Sebastiaan van Erk wrote:
Hi Oleg,
Oleg Kalnichevski wrote:
Sebastiaan van Erk wrote:
Hi Oleg,
Thanks for adding this. I'm currently a bit stuck on the caching of
the tickets, which really needs to be fixed, but it looks like I'll
have to dive into protocols/APIs deeply (JAAS, Java GSSAPI, SPNEGO)
to figure it out.
There is however one thing about the SPENGO authentication protocol
that does not yet fit nicely into the httpclient API, namely, if you
look at the diagram:
http://issues.apache.org/jira/secure/attachment/12419383/SPNEGO_cropped.png
What you see is a series of requests back and forth, with the last
response containing the final negotiation token NOT having a response
code of 401. In the diagram it's a 200, but in my case (with the
redirect), it was a 3xx. In any case, the token should go back into
the authentication scheme.
This is somewhat similar to NTLM authentication, where the final
response code may also be 3xx, so HttpClient should be able to handler
such situations, worst case with some API extensions.
BTW, I quickly hacked a response inteceptor which would do this for
me (it was a hack, because it just called authenticate() again with
the token and a null HttpRequest (since you don't have a request in
the response interceptor) and at least GSSAPI was able to complete
the negotiation. I did this because I was hoping this would solve the
ticket caching problem, i.e, hoping that the tickets would be
"committed" if the negotiation completed, but unfortunately this was
not the case.
I don't really know the authentication API should look to support
this protocol... and it might in the end not really be necessary,
except perhaps for mutual authentication.
I'm going to look into the SPNEGO/GSSAPI stuff now to fix the
caching, so I'm still on this. I just wanted to keep you posted.
Regards,
Sebastiaan
Keep us posted on the progress.
I working code including caching, but there is still a bunch of smaller
issues which are still up in the air.
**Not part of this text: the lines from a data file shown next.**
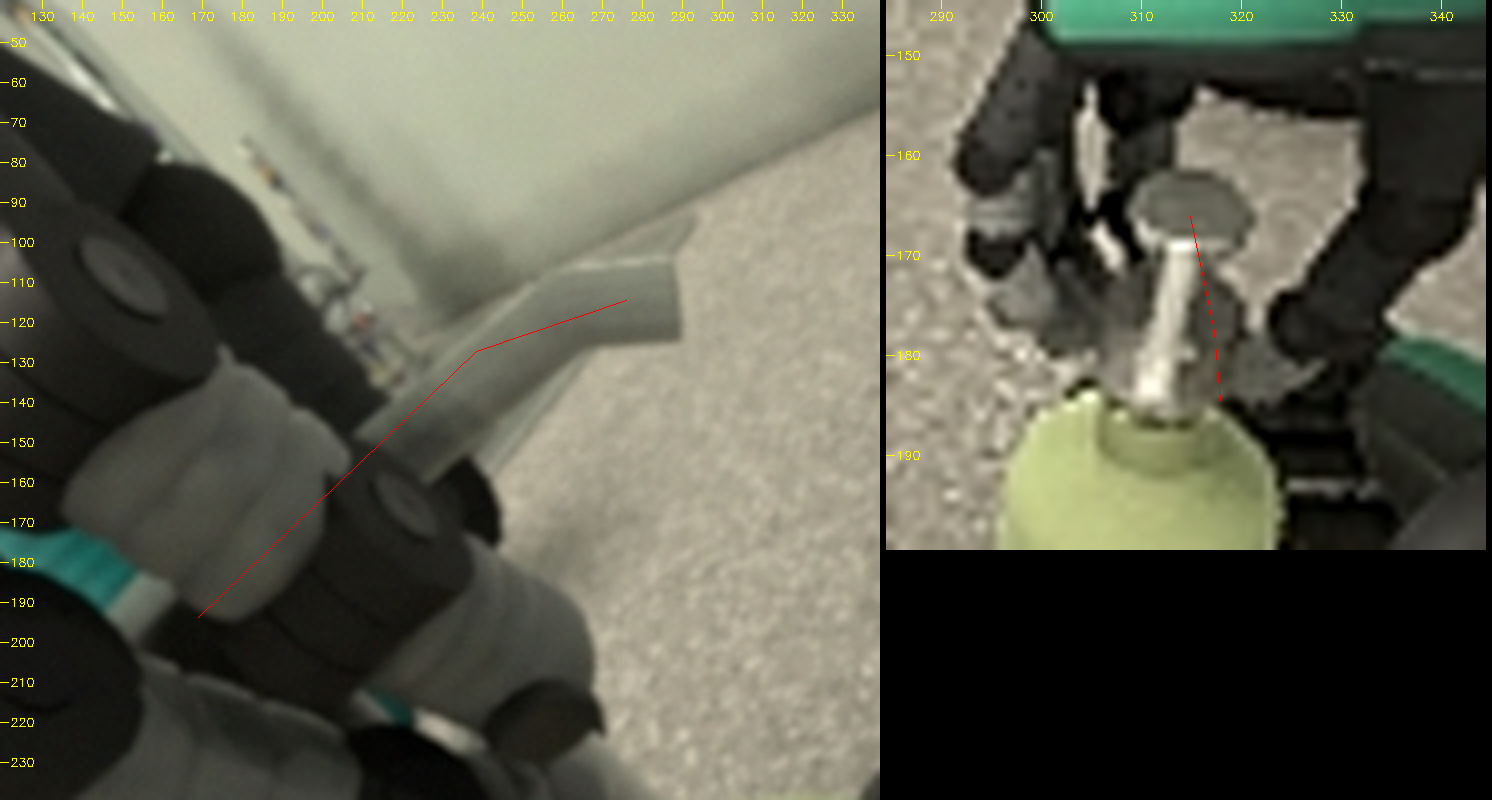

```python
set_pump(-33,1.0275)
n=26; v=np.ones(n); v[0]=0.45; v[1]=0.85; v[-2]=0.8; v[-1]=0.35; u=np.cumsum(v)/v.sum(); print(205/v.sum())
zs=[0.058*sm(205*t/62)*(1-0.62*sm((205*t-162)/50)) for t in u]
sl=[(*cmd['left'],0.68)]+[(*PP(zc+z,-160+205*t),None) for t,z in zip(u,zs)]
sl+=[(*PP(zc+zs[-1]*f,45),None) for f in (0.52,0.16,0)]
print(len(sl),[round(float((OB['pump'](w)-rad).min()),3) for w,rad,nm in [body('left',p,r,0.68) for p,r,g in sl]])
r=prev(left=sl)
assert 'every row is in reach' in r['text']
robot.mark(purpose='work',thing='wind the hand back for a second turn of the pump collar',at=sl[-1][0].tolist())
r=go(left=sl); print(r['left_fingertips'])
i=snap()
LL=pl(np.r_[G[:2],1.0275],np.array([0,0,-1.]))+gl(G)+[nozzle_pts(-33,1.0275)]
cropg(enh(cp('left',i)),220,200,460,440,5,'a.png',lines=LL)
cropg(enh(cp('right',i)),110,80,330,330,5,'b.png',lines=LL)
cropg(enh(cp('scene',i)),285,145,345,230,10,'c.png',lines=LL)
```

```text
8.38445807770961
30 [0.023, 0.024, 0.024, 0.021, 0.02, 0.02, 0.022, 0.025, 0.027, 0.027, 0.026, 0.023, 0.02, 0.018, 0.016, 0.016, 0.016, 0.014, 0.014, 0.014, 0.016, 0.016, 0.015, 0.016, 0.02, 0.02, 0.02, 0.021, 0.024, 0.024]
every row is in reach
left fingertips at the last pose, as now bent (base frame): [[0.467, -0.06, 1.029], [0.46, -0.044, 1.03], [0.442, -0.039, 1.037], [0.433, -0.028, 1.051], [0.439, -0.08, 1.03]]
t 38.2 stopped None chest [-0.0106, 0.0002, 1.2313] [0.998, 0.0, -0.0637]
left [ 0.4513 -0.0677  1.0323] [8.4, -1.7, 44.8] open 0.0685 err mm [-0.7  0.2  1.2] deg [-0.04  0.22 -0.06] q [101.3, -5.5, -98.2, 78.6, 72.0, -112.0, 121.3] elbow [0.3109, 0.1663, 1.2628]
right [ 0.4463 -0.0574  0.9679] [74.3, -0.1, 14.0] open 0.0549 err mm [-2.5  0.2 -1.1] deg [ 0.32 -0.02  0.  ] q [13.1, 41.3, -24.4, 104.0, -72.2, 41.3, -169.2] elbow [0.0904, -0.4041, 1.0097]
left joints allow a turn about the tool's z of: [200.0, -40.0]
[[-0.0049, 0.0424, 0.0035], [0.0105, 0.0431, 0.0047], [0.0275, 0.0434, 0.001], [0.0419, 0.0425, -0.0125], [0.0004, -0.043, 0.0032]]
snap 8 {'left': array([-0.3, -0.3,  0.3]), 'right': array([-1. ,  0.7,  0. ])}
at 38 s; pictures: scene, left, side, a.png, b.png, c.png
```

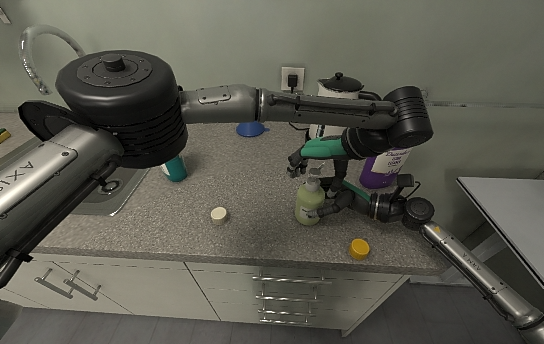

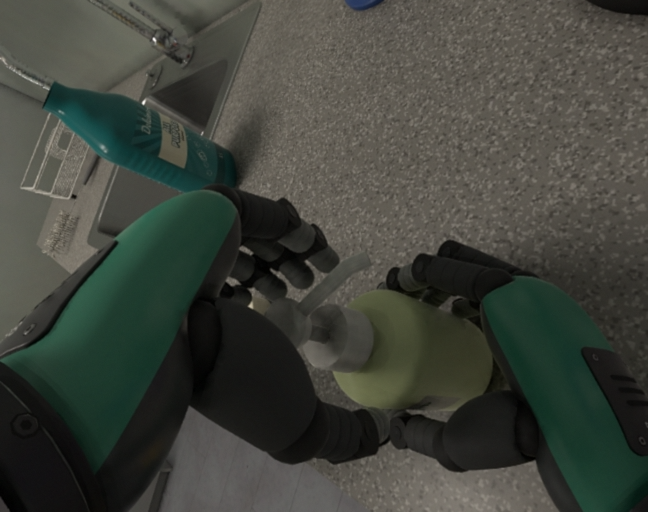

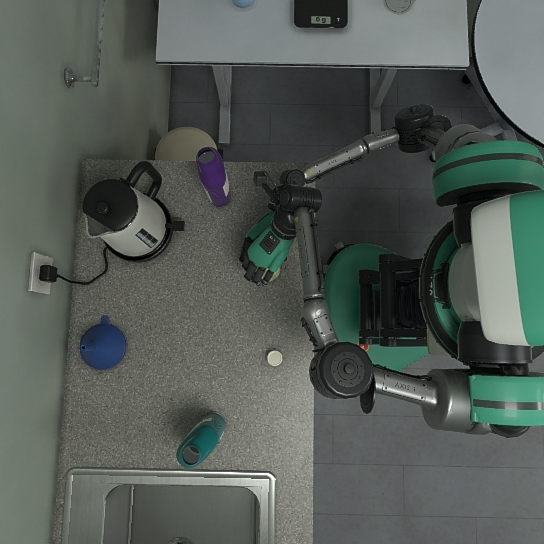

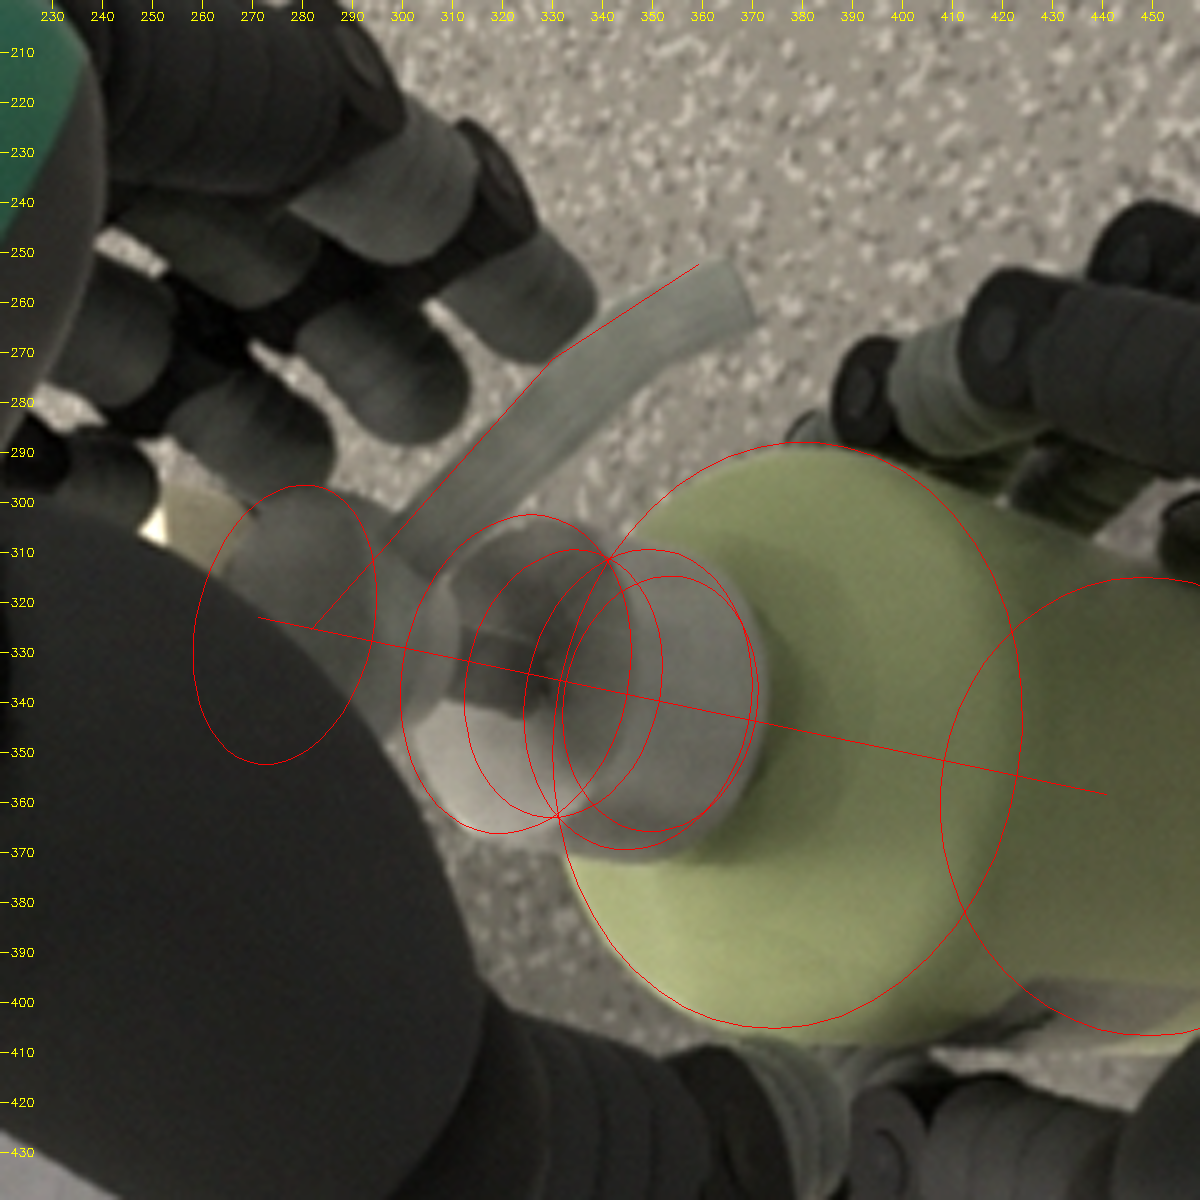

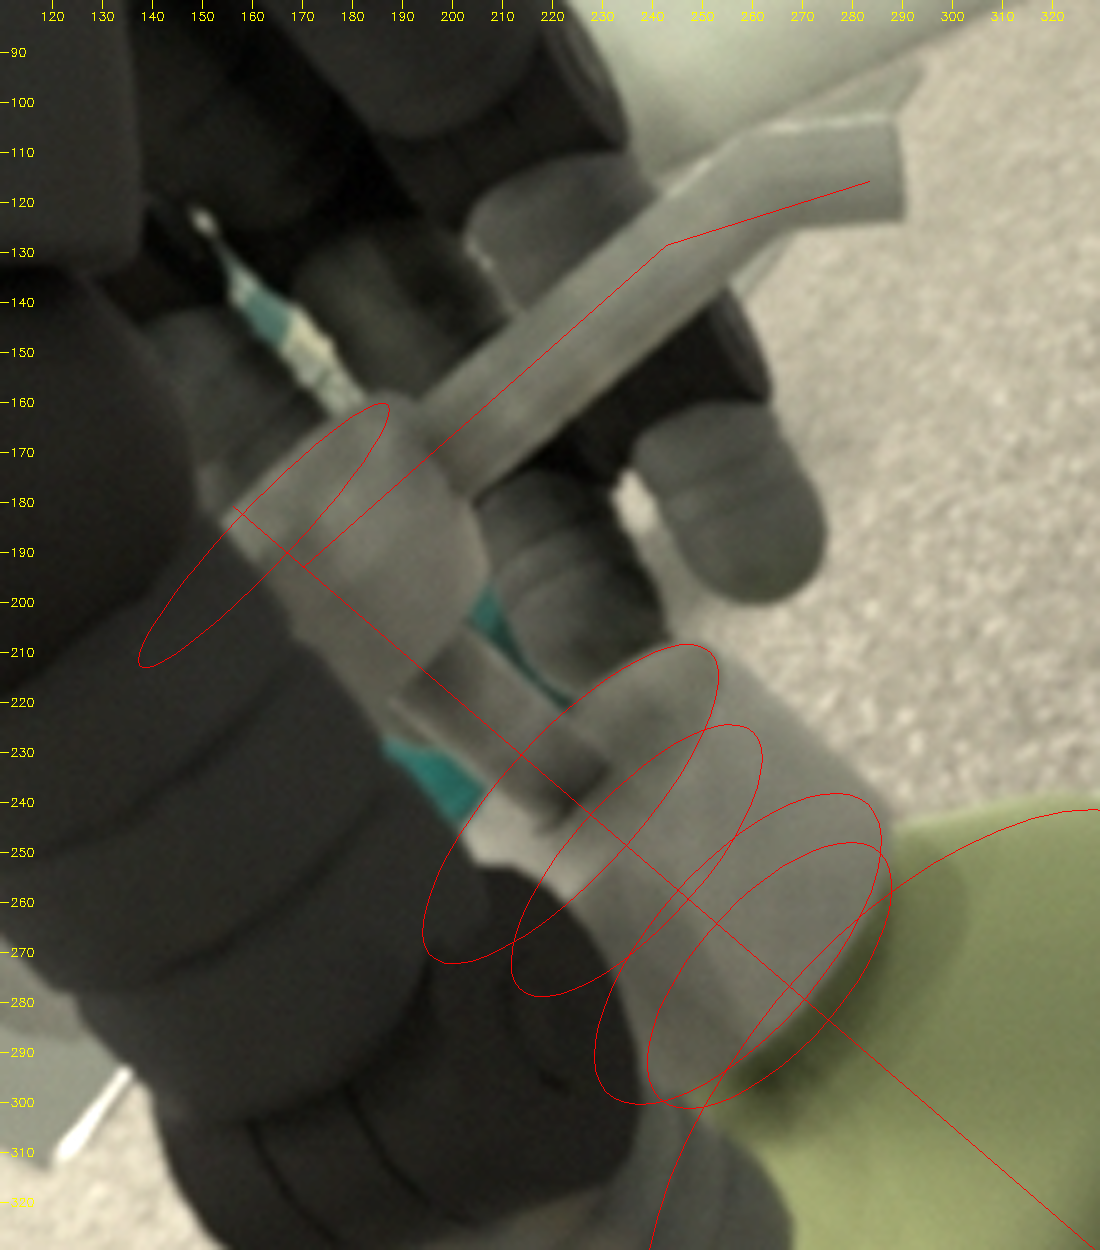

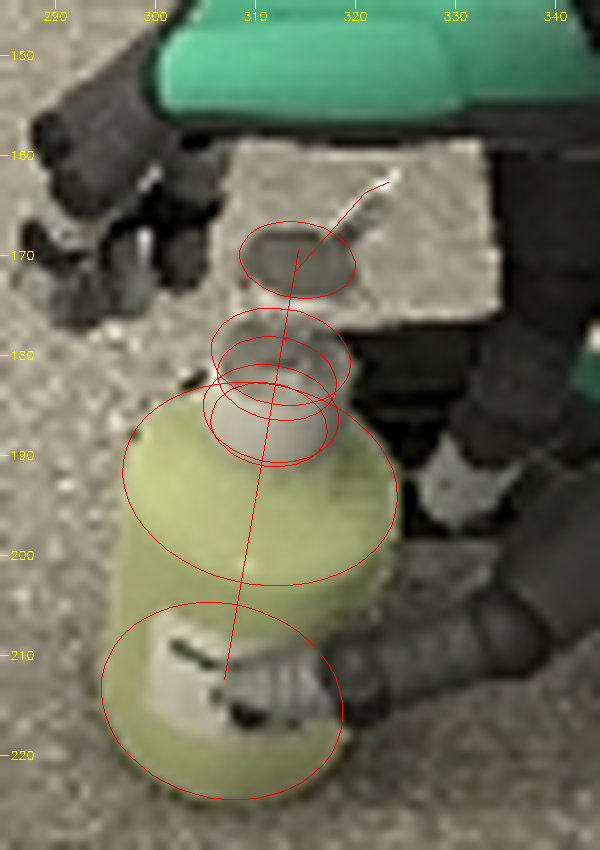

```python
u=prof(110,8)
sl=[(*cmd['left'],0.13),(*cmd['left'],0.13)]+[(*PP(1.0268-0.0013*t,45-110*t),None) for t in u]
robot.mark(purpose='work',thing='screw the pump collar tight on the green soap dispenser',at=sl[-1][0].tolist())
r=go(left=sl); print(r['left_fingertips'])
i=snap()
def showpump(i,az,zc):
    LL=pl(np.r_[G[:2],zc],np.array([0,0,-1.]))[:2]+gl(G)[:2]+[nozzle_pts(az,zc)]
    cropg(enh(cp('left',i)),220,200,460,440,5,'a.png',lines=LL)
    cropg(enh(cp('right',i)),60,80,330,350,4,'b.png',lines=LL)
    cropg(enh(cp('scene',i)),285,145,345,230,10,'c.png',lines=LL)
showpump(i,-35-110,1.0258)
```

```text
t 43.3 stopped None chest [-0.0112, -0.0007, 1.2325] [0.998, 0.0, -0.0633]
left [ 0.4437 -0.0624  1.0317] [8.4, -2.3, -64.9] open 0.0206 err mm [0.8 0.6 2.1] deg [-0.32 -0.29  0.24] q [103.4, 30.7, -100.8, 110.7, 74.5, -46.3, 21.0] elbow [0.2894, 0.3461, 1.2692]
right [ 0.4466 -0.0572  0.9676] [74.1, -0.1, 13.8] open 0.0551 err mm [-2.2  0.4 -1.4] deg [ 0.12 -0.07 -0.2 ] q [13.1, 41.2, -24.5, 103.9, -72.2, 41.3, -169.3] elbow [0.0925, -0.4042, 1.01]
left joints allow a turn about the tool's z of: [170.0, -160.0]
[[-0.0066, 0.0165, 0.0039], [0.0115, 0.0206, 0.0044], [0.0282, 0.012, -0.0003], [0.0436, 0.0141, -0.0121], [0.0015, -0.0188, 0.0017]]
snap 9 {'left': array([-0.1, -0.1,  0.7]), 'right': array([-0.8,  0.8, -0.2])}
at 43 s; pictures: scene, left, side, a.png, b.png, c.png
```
I can post the code I've got so
far, should I make a new JIRA issue for this, or add it to 523?
The current status is:
- Both http auth and proxy auth work.
- The mutual auth works now, with a response interceptor specific for
the Negotiate scheme. Perhaps this could somehow be integrated into an
API change (in NegotiateScheme I added a
"completeAuthentication(HttpContext) method which is called from the
response interceptor after it calls processToken with the final token).
- I can get the caching to work now, turns out this is weirdness in the
JDK kerberos implementation. You can do 1 of 2 things:
a) set useSubjectCredentialsOnly to false. In this case the ticket
cache of the OS can be used to get the TGT, but service tickets are not
read from here and NOTHING is cached. Terrible performance, but no
double login required (if a TGT is already present, you don't have to
type your password).
b) set useSubjectCredentialsOnly to true. In this case you must sign
on yourself with JAAS and a LoginContext and explicitly execute the http
client methods in a Subject.doAsPriveleged block, which is annoying. You
have to provide credentials since Java won't look in the ticket cache,
so you need to enter the credentials to get a TGT. Fortunately it DOES
cache credentials with the Subject. Since it's single sign on (once in
the application combined with Subject.doAsPrivileged calls), the
credentials used by the AuthScheme are dummy credentials (by that time,
you're already logged in).
I can't do anything about any of this, it's the way the Java Kerberos
implementation works, so the only thing I can think of is adding an
example using JAAS and Subject.doAsPrivileged and explain the
benefits/problems with each approach in the example comments.
- I haven't looked into the preemptive stuff yet.
- The negotatiate scheme is connection based according to the docs I can
find online, but my mod_auth_krb in apache doesn't seem to agree, so
with each request I get another 401 and another negotiate cycle.
HttpClient correctly does not try to reauthenticate, so I think this is
the module's fault. Anyway, http client does reauthenticate after the
401, so it works.
Regards,
Sebastiaan
Hi Sebastiaan
I am glad you have been making progress with fixing SPNEGO issues. I
would like to suggest the following way forward. Submit your changes in
a series of relatively small, incremental patches. Start with more
important issues first. I'll be reviewing those patches and trying to
find ways to adapt the existing API to the peculiarities of Kerberos
authentication. Please also consider investing some time into
contributing additional content for the Kerberos related sections of the
HttpClient tutorial, especially to help deal with JDK implementation
weirdness and explain various trade-offs. Feel free to re-use the same
JIRA ticket or open new ones as you see fit.